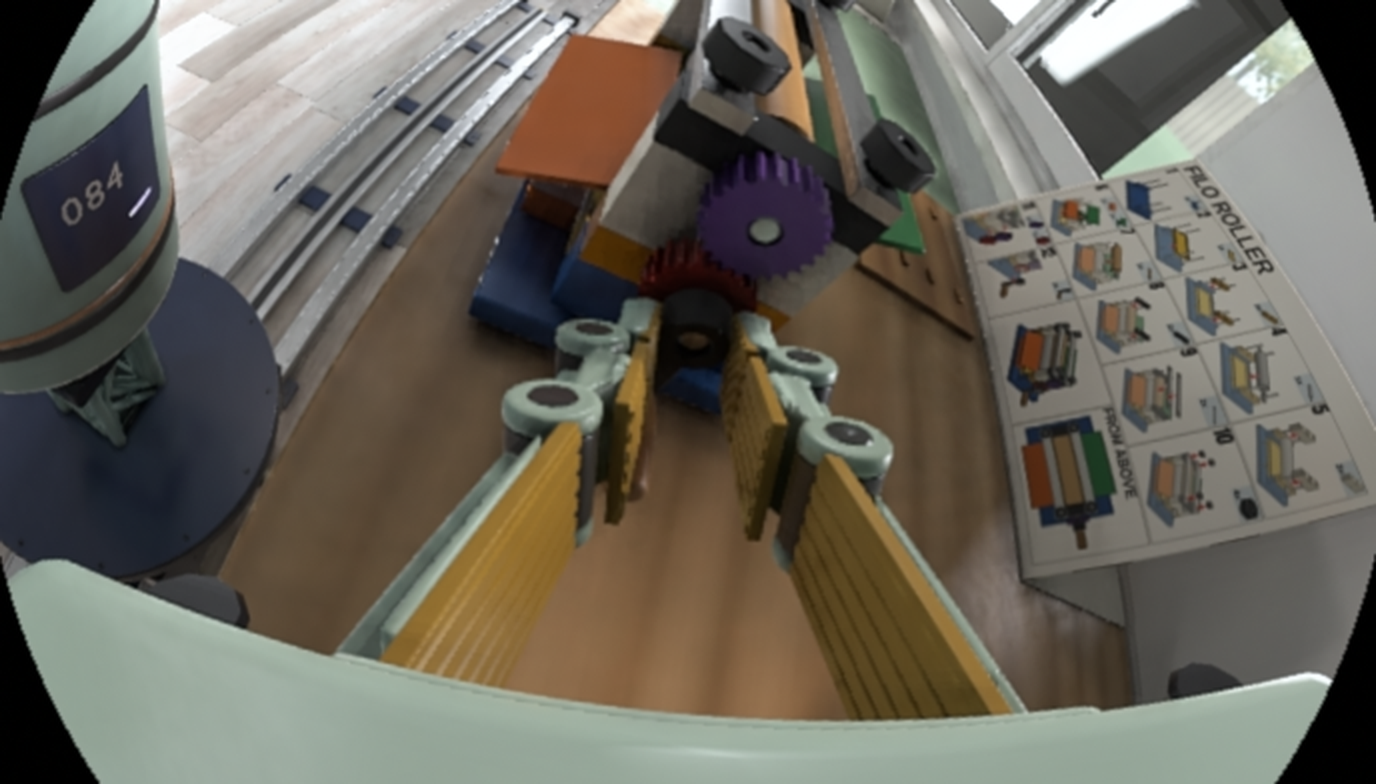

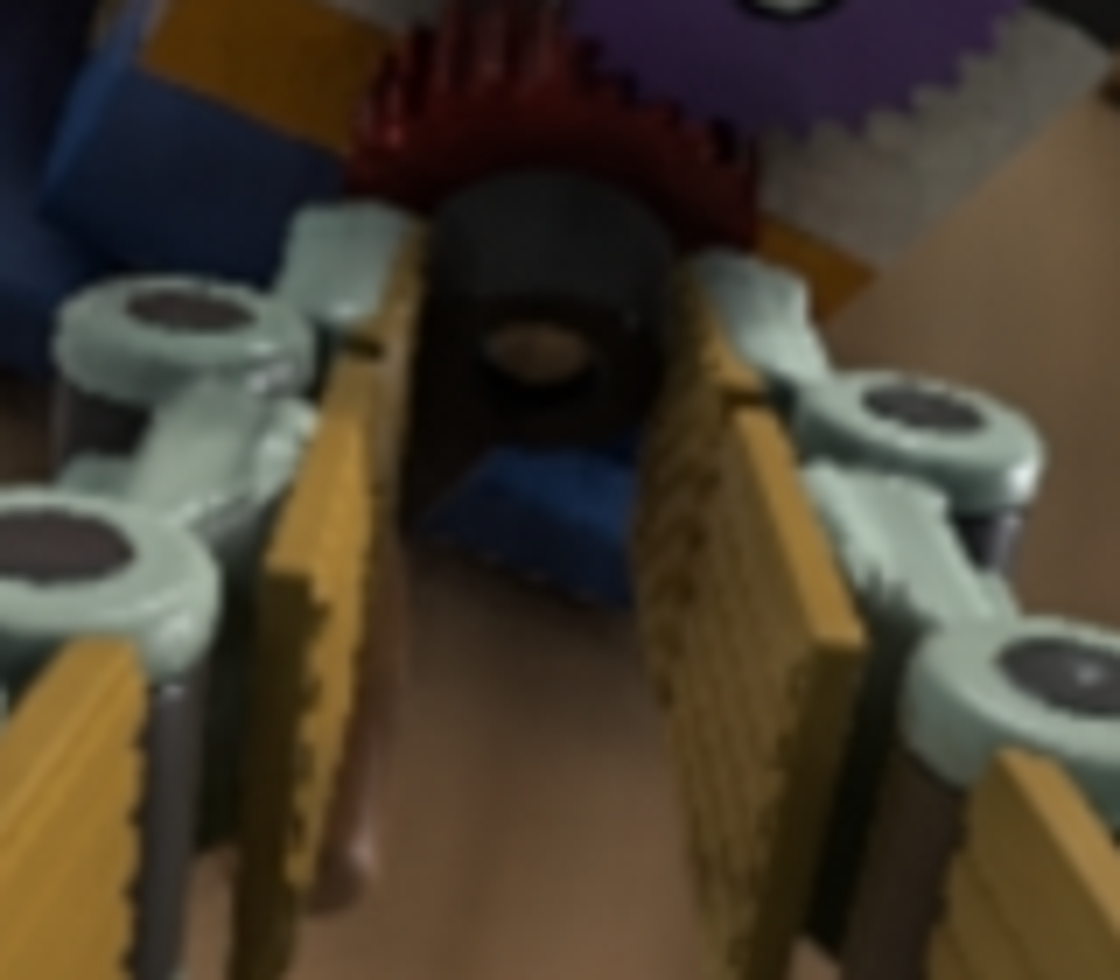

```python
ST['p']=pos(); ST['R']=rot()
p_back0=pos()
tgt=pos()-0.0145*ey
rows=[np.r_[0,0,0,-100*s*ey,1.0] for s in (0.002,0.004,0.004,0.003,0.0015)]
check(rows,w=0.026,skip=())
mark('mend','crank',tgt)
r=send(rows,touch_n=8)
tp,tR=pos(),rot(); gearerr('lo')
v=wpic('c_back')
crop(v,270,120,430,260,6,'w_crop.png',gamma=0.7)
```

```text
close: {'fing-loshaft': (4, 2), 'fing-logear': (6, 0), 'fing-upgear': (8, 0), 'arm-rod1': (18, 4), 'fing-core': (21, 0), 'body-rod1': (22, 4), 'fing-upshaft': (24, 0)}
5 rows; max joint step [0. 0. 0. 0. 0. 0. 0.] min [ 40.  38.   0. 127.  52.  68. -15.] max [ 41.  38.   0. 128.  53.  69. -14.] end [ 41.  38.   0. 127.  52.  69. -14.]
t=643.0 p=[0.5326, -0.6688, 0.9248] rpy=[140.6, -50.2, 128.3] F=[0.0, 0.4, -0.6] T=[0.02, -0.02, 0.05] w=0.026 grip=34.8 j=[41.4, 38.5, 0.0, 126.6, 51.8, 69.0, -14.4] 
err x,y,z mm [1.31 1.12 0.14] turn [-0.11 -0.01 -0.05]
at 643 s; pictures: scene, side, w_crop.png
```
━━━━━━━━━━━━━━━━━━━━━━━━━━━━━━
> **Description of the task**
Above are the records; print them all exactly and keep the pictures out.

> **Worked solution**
```python
ST['p']=pos(); ST['R']=rot()
p_back0=pos()
tgt=pos()-0.0145*ey
rows=[np.r_[0,0,0,-100*s*ey,1.0] for s in (0.002,0.004,0.004,0.003,0.0015)]
check(rows,w=0.026,skip=())
mark('mend','crank',tgt)
r=send(rows,touch_n=8)
tp,tR=pos(),rot(); gearerr('lo')
v=wpic('c_back')
crop(v,270,120,430,260,6,'w_crop.png',gamma=0.7)
```

```text
close: {'fing-loshaft': (4, 2), 'fing-logear': (6, 0), 'fing-upgear': (8, 0), 'arm-rod1': (18, 4), 'fing-core': (21, 0), 'body-rod1': (22, 4), 'fing-upshaft': (24, 0)}
5 rows; max joint step [0. 0. 0. 0. 0. 0. 0.] min [ 40.  38.   0. 127.  52.  68. -15.] max [ 41.  38.   0. 128.  53.  69. -14.] end [ 41.  38.   0. 127.  52.  69. -14.]
t=643.0 p=[0.5326, -0.6688, 0.9248] rpy=[140.6, -50.2, 128.3] F=[0.0, 0.4, -0.6] T=[0.02, -0.02, 0.05] w=0.026 grip=34.8 j=[41.4, 38.5, 0.0, 126.6, 51.8, 69.0, -14.4] 
err x,y,z mm [1.31 1.12 0.14] turn [-0.11 -0.01 -0.05]
at 643 s; pictures: scene, side, w_crop.png
```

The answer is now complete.